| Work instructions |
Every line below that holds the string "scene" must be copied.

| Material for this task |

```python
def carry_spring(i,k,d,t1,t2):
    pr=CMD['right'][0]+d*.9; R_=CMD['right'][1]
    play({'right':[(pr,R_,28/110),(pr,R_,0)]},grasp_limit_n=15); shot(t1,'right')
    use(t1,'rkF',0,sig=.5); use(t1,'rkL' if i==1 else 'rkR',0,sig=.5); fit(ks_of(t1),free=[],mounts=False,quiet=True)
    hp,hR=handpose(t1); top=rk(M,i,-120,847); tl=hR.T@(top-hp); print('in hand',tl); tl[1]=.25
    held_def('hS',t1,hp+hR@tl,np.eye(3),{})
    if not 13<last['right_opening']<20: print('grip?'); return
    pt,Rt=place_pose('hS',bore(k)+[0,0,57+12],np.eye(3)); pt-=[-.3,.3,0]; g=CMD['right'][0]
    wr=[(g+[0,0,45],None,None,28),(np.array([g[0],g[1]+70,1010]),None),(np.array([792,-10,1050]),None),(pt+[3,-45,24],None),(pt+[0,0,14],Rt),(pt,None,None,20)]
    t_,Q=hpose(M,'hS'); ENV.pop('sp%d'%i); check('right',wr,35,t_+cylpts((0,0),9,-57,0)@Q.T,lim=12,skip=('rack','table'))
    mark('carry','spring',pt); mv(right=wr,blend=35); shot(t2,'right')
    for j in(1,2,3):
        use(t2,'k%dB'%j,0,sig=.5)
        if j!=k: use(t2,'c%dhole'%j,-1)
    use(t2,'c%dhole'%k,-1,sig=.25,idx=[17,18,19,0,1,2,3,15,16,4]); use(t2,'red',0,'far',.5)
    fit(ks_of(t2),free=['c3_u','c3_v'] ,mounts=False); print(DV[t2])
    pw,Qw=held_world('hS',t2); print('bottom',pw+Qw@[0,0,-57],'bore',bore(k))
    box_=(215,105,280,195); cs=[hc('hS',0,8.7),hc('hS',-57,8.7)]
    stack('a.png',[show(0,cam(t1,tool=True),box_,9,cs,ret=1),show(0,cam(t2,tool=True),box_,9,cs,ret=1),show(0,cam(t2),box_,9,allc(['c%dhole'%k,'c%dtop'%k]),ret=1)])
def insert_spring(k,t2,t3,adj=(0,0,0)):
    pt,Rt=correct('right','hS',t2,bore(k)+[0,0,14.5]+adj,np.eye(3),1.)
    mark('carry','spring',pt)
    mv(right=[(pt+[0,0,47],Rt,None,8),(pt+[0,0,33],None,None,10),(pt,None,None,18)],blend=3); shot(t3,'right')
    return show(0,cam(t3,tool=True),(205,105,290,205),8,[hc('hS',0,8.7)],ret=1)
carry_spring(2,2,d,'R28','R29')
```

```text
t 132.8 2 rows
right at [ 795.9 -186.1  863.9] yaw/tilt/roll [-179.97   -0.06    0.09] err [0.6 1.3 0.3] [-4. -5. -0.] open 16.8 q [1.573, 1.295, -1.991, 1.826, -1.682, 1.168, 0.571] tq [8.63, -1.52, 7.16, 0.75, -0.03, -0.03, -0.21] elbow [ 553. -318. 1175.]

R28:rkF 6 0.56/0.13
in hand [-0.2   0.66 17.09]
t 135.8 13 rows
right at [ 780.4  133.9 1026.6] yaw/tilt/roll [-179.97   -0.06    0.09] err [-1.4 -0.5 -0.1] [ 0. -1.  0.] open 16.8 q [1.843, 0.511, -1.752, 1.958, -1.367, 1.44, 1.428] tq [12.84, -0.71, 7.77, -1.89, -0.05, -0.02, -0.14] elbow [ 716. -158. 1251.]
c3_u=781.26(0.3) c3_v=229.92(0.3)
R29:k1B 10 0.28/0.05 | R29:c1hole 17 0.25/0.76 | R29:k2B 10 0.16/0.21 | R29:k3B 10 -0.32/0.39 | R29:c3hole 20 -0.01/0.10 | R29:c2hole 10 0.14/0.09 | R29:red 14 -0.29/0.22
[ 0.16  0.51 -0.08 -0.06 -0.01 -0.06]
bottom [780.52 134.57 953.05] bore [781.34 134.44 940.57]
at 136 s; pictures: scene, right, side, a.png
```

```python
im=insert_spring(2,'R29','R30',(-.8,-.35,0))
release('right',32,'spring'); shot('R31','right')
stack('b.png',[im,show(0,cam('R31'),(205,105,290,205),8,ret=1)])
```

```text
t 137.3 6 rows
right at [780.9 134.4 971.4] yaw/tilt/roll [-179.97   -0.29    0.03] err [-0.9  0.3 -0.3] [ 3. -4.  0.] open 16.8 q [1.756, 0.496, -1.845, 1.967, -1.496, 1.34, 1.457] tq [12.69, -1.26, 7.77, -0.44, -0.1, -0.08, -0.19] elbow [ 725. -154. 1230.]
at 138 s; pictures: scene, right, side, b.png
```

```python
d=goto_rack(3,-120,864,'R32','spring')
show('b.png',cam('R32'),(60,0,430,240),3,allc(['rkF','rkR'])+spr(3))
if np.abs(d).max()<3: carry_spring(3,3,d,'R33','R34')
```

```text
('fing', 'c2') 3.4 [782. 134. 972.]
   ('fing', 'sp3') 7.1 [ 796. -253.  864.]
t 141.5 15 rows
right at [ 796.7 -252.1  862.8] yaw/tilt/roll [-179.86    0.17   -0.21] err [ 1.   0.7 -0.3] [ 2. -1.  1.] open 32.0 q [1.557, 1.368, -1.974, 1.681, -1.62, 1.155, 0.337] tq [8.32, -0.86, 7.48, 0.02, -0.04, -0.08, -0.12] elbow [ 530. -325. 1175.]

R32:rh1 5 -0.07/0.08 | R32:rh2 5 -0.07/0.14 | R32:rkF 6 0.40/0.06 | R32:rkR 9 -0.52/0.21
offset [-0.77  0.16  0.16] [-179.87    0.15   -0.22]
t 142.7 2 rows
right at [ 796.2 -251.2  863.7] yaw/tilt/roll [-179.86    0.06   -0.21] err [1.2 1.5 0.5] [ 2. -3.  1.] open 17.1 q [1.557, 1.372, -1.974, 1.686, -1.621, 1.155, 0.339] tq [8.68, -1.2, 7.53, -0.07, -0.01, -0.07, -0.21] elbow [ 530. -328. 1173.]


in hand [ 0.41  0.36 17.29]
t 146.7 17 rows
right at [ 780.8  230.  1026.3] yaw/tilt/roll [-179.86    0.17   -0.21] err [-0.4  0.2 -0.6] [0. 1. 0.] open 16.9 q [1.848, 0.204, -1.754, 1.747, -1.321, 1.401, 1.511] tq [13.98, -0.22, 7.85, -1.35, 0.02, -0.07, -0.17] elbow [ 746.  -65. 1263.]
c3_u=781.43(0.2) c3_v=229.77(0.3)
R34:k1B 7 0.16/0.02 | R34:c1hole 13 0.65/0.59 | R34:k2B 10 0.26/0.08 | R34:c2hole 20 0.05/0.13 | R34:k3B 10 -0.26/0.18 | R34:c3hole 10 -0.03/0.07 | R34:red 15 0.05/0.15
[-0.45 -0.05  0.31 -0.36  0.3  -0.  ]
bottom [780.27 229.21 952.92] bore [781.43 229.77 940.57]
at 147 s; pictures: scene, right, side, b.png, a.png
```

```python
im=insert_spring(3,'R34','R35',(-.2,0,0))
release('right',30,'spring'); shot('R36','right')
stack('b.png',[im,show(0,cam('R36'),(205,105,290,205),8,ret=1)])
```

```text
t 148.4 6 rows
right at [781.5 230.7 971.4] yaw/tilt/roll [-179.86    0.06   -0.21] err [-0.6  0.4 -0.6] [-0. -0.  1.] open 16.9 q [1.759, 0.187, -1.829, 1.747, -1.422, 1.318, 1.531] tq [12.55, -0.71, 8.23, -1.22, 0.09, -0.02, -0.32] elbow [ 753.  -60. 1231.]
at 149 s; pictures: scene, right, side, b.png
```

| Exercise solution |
at 136 s; pictures: scene, right, side, a.png
at 138 s; pictures: scene, right, side, b.png
at 147 s; pictures: scene, right, side, b.png, a.png
at 149 s; pictures: scene, right, side, b.png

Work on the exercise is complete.